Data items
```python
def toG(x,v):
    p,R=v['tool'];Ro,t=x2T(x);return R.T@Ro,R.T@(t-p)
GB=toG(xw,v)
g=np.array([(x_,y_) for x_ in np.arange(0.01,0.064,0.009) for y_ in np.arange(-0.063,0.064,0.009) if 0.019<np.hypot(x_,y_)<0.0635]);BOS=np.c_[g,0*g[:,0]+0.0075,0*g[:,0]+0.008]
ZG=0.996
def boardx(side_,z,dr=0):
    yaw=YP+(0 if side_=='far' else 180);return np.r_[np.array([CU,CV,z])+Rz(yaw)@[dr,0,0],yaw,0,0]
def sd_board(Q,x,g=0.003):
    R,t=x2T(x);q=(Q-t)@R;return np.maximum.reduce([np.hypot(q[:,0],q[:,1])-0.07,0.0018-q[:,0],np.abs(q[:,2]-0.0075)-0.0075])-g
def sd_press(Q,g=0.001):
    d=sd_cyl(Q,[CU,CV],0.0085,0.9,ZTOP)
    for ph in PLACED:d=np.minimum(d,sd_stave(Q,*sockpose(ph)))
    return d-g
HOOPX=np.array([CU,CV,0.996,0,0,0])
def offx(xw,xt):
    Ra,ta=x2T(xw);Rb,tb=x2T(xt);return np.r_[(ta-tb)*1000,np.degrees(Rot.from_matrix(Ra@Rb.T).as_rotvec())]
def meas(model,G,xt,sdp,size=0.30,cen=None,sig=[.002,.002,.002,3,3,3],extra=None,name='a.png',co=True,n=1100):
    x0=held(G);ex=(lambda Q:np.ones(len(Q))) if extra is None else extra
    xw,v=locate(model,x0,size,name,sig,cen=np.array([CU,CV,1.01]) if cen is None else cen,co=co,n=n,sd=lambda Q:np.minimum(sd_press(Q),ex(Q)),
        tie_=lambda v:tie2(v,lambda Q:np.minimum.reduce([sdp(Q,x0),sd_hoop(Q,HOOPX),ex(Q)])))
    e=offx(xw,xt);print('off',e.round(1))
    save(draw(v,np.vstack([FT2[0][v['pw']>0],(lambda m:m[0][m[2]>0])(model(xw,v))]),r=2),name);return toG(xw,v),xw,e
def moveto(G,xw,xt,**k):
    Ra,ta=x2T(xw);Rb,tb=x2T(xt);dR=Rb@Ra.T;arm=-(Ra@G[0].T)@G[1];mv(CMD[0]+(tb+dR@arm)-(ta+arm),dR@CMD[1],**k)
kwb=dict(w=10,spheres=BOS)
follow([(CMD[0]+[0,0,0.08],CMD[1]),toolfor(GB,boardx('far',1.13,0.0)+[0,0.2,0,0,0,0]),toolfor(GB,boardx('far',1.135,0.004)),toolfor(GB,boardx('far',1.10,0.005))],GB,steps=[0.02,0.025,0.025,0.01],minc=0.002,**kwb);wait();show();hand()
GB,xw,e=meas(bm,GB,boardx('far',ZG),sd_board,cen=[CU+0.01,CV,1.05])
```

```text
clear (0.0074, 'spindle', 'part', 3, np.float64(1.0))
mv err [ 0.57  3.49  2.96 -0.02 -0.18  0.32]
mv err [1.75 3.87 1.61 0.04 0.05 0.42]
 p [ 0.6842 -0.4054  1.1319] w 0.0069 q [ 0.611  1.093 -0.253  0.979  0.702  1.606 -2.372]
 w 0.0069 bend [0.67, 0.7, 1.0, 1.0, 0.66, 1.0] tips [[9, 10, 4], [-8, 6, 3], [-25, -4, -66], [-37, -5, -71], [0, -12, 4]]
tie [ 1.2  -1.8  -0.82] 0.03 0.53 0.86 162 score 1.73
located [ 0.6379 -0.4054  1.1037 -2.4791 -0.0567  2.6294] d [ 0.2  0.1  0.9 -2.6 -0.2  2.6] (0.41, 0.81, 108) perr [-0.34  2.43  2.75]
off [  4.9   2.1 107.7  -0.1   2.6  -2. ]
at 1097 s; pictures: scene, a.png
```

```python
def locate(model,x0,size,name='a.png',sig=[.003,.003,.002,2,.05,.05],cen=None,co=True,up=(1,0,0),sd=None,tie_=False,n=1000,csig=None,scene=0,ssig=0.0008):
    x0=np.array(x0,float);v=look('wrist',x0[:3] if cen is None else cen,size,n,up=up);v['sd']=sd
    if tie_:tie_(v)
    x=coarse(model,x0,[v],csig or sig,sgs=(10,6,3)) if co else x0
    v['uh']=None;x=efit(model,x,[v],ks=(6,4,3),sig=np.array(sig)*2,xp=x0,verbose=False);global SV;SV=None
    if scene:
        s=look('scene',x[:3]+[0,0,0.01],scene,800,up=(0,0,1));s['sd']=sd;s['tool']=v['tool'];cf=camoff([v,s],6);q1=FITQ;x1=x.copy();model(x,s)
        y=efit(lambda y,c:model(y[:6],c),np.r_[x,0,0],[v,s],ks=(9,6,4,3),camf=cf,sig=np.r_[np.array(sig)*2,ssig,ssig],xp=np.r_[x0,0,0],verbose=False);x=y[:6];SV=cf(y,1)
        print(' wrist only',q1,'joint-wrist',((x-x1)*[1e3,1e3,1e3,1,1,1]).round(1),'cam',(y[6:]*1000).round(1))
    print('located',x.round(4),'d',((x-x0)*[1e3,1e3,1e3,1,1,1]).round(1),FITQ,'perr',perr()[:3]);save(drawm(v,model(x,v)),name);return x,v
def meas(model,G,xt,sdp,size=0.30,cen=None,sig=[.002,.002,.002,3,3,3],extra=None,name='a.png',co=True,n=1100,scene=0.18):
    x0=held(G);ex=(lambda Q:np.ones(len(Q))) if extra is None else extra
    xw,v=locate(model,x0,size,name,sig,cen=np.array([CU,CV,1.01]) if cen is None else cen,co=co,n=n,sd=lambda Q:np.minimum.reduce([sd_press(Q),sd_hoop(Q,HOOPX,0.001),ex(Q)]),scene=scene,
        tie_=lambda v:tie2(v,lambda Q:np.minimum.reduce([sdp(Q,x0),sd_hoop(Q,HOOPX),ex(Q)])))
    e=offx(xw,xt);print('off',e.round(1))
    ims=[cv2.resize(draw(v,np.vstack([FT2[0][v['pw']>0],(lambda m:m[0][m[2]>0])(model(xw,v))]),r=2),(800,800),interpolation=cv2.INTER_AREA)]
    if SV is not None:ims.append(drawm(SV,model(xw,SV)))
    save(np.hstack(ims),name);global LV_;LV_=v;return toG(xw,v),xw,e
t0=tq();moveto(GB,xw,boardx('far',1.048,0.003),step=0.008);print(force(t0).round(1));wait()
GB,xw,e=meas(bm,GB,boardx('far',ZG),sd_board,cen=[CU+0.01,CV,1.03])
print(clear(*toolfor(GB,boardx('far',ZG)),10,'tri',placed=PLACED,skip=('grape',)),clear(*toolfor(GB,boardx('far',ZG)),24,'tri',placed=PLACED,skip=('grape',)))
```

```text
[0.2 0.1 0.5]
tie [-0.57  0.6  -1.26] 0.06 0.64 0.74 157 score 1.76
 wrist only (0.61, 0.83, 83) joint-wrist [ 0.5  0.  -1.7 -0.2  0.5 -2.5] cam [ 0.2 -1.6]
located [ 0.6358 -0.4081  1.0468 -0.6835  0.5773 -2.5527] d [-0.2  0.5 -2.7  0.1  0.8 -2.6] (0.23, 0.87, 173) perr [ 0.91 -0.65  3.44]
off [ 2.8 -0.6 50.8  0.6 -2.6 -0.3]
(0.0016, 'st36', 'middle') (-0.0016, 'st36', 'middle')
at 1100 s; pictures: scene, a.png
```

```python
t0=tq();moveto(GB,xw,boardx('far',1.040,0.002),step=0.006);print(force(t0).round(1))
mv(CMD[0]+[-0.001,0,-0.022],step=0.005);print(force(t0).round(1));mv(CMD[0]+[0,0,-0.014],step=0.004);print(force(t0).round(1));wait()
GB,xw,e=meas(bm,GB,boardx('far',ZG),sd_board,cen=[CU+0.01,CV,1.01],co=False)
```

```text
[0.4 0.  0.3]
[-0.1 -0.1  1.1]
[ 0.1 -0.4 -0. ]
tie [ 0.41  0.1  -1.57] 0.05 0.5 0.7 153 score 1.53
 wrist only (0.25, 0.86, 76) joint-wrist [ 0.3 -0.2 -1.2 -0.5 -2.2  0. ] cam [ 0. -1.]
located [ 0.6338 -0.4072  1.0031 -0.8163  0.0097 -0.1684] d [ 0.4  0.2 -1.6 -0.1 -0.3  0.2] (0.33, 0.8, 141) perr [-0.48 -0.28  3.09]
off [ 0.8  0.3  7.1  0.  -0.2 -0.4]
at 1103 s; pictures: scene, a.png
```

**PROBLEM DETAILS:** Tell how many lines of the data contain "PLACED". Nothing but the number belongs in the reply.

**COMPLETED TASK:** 2